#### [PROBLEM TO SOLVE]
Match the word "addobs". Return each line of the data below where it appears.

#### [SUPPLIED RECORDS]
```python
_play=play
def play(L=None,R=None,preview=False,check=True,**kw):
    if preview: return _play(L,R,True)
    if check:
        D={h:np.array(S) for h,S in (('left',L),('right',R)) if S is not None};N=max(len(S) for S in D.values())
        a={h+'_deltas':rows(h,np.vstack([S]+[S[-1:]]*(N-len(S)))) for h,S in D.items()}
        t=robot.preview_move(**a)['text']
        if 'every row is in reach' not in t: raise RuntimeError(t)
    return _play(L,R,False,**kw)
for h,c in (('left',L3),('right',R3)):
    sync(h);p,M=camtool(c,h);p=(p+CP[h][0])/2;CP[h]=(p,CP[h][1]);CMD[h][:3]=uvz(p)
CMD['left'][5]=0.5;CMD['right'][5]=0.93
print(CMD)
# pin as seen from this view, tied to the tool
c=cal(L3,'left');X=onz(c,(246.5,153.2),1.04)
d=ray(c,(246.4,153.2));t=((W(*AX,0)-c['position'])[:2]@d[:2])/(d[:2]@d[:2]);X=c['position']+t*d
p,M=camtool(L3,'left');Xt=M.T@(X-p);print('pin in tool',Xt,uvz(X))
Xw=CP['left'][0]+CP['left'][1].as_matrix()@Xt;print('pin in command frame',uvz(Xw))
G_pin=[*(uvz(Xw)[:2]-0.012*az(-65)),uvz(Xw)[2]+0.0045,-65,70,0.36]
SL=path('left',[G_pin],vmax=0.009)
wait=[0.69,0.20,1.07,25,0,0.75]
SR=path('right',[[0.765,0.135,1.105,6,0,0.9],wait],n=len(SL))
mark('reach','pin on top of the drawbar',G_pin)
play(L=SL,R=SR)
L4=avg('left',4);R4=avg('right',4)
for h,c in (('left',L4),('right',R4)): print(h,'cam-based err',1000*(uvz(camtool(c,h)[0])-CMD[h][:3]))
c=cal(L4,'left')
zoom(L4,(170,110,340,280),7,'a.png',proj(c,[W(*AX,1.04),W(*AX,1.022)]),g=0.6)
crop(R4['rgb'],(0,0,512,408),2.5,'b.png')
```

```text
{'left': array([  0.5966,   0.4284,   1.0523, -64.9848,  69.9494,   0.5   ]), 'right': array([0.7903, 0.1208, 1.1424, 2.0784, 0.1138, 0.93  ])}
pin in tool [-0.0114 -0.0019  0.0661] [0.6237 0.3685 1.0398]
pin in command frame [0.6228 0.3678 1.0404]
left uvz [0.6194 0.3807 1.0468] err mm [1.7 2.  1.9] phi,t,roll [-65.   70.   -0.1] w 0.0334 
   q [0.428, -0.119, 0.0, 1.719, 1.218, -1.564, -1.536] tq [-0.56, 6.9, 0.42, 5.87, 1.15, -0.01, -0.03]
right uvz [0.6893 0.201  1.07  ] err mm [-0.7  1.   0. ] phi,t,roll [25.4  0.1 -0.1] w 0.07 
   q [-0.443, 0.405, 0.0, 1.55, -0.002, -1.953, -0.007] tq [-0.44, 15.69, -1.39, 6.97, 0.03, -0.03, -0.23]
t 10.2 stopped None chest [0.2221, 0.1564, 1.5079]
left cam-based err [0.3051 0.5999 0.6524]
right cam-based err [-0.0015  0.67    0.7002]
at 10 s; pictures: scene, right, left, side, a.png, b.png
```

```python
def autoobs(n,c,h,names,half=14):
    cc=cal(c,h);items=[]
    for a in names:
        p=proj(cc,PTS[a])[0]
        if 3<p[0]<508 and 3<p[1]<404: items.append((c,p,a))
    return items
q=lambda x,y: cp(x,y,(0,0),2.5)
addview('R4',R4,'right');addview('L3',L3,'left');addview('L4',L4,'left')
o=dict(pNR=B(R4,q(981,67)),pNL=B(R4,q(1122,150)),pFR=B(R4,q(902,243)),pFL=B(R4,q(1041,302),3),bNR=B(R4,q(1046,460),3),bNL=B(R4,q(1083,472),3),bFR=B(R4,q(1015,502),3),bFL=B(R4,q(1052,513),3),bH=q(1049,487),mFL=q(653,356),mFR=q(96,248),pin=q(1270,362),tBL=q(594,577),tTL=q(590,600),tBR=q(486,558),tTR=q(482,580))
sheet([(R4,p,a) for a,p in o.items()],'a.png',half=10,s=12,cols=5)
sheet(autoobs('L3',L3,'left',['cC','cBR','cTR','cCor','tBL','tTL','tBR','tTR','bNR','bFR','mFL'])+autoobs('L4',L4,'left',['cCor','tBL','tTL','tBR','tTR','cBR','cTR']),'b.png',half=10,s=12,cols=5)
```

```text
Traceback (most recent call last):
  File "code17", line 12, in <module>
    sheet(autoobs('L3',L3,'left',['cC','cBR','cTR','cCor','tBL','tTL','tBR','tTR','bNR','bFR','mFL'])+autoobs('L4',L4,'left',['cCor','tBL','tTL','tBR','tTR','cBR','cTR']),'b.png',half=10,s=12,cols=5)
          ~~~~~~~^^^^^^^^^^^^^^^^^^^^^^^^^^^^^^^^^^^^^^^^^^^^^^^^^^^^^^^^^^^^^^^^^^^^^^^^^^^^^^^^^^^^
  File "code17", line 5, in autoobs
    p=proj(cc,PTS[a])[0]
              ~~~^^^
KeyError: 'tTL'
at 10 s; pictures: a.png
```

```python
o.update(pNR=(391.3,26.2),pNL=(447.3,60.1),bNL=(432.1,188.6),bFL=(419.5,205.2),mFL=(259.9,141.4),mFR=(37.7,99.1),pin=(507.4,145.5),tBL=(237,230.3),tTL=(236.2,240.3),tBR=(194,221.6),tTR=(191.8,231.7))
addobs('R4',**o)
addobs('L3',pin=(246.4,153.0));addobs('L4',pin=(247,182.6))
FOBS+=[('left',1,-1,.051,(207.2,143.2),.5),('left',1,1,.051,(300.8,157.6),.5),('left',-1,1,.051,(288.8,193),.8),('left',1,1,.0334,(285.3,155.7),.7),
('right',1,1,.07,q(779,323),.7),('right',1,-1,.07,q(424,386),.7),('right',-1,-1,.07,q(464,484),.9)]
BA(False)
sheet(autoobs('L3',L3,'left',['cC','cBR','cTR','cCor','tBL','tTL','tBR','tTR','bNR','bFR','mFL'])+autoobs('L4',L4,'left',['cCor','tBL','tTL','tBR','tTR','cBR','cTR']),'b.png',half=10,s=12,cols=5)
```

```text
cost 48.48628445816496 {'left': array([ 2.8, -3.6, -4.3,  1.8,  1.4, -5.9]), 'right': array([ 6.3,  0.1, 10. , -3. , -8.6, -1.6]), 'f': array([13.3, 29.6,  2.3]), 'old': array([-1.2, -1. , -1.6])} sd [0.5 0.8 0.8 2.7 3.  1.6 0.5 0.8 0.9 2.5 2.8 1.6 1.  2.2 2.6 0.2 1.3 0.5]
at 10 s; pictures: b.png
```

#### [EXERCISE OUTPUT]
addobs('R4',**o)
addobs('L3',pin=(246.4,153.0));addobs('L4',pin=(247,182.6))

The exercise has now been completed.